ポルシェ初の電気自動車「Taycan」、2019年から生産予定、日本では2020年に発売

2018年06月13日

一般社団法人エネルギー情報センター

新電力ネット運営事務局

ポルシェ初の電気自動車「Taycan」、2019年から生産予定、日本では2020年に発売の写真

Porscheはブランド誕生70周年の記念イベントにて、同社初のEVスポーツカーの名称を「Taycan」に決定したと発表しました。2022年までに、電動車と関連技術に60億ユーロを投資し、そのうち5億ユーロを「Taycan」派生車種の開発に投じるとしています。

ポルシェ、2025年までに50%を電動自動車とする目標

ポルシェは全世界で2025年までにモデルラインナップの50%を電動化する目標を掲げており、これまでも積極的に電動化に取り組んできました。1900年のパリ万博で、世界初の走行可能なフルハイブリッドカー「ローナーポルシェ」を発表し、その後「918スパイダー」、「カイエンS」、「Eハイブリッド」、「パナメーラS Eハイブリッド」、そして「919ハイブリッド」などを発表しています。
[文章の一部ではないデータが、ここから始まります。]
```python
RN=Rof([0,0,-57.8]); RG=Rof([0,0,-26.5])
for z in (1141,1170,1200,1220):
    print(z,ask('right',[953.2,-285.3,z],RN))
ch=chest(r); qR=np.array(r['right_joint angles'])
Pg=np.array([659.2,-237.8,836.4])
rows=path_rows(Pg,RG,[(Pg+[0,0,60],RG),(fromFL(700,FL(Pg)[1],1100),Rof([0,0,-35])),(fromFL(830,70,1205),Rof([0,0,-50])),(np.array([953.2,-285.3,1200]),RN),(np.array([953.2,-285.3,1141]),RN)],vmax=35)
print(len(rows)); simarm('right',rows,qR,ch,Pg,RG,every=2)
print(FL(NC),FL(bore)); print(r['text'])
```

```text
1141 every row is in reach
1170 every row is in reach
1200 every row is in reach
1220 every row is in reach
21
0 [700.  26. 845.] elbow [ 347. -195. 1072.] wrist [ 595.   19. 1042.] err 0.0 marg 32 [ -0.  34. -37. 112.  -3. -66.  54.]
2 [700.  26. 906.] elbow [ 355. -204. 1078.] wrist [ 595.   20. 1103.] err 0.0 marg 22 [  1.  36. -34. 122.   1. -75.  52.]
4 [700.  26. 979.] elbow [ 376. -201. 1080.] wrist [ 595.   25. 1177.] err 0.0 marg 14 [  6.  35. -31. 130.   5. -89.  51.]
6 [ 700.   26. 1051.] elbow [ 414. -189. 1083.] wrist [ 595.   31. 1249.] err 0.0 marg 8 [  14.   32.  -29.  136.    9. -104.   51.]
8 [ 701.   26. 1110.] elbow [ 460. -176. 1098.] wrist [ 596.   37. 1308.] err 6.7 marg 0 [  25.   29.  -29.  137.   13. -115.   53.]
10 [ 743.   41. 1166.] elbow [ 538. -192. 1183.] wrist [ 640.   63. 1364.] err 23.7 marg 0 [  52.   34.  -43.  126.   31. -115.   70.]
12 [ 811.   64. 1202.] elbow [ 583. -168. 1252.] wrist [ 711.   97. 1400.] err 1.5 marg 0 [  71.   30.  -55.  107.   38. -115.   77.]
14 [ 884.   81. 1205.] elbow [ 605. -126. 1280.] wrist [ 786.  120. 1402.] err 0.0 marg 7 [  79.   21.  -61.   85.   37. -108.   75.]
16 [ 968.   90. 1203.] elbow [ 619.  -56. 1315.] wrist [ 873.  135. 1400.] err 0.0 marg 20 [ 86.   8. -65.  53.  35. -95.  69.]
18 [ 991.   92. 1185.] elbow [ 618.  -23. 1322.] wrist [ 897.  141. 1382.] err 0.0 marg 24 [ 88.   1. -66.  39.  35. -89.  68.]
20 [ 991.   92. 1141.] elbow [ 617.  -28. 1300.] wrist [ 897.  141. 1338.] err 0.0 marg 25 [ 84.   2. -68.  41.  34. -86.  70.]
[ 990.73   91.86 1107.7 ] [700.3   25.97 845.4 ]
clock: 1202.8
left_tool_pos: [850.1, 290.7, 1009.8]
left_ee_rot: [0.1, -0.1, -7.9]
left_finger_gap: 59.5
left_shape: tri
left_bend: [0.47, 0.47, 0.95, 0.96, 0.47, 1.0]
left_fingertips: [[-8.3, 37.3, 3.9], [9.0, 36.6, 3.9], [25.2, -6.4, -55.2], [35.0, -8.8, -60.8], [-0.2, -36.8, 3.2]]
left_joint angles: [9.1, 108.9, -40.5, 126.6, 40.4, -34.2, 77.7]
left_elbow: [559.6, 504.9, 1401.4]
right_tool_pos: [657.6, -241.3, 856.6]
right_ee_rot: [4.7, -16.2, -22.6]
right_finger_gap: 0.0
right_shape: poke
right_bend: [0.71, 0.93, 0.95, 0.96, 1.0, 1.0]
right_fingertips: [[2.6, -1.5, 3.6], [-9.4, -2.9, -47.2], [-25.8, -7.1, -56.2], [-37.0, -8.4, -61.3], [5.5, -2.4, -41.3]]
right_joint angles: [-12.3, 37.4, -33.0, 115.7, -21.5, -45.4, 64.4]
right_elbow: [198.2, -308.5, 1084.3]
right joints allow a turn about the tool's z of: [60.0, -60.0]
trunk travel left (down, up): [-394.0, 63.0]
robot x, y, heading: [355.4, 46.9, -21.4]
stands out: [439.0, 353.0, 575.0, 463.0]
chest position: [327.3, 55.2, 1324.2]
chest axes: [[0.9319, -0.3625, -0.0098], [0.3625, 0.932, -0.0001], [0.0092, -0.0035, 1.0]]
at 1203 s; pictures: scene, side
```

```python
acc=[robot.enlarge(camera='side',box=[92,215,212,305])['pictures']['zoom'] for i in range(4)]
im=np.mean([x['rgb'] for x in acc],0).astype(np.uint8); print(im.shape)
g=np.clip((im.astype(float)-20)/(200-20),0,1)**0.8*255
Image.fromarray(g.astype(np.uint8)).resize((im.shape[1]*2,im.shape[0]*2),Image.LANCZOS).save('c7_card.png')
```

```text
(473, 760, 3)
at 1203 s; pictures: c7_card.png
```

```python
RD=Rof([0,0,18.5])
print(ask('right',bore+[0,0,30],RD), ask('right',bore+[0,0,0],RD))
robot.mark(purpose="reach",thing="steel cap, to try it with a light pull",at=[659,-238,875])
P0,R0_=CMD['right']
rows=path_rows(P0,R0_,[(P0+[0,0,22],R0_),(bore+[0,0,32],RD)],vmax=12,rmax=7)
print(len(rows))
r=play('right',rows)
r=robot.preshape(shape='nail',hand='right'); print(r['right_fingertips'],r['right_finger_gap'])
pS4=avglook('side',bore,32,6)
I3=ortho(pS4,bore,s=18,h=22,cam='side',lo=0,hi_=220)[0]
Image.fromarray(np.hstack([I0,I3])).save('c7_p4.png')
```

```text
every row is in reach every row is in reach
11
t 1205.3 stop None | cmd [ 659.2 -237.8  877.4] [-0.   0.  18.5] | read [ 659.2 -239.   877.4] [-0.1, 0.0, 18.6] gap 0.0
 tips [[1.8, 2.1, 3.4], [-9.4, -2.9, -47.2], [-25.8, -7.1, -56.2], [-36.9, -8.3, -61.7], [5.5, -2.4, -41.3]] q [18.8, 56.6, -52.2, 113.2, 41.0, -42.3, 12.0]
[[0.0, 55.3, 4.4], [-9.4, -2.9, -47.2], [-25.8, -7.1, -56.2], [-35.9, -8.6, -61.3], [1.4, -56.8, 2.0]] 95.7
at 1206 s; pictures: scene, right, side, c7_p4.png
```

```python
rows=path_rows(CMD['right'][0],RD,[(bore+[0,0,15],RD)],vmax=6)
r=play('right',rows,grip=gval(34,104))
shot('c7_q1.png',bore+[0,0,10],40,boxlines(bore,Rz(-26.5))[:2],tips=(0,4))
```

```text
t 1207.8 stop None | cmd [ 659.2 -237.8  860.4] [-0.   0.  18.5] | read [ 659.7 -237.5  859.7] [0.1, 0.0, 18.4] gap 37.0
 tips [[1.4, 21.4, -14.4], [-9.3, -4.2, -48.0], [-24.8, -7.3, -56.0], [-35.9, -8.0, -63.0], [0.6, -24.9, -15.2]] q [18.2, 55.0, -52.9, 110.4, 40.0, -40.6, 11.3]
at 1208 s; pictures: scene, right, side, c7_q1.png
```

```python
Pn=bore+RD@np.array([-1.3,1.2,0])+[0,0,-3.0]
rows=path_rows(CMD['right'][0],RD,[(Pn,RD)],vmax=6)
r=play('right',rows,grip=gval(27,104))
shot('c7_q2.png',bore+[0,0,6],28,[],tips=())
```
現在ポルシェでは、「パナメーラ」の4モデルと、欧州では発売されている「カイエン」の1モデルを含めると、すでに5モデルの電動車を市場に導入しています。これを2025年までに、全モデルラインナップのうち、50%を電動自動車とする目標を掲げています。

ポルシェ初の純電気駆動システムを搭載する「ミッションE」は、2015年のフランクフルト・モーターショーで初めて発表されました。その後、2018年のジュネーブ・モーターショーでは、派生版である「ミッションEクロスツーリスモ」が公開されました。

「ミッションE」は電気自動車でありながら、440kW(600PS)のシステム出力により、静止状態から100km/hまで3.5秒未満での加速を実現しています。

実用性の面でネックとなる航続距離も、最大500km以上(NEDC準拠)を達成しており、利便性も兼ね備えた電気自動車といえます。この「ミッションE」について、ポルシェはブランド誕生70周年の記念イベントにて正式名称を「TAYCAN」に決定したと発表しました(図1)。

「活発な若い馬」という意味を持つ「TAYCAN」は、2019年より生産開始予定となっています。なお、日本国内の販売開始は2020年となる予定です。

電気自動車「Taycan」

図1 電気自動車「Taycan」

2022年までに、電動車と関連技術に60億ユーロを投資

ポルシェは2022年までに、電動車と関連技術に60億ユーロを投資し、そのうち5億ユーロを「Taycan」派生車種の開発に投じるとしています。10億ユーロは、電気自動車あるいはプラグインハイブリッド車の開発(既存車種ベース)に使うとしています。加えて7億ユーロを、充電ステーションやスマートモビリティの開発に投じ、数億ユーロを製造工場の拡張に利用するとしています。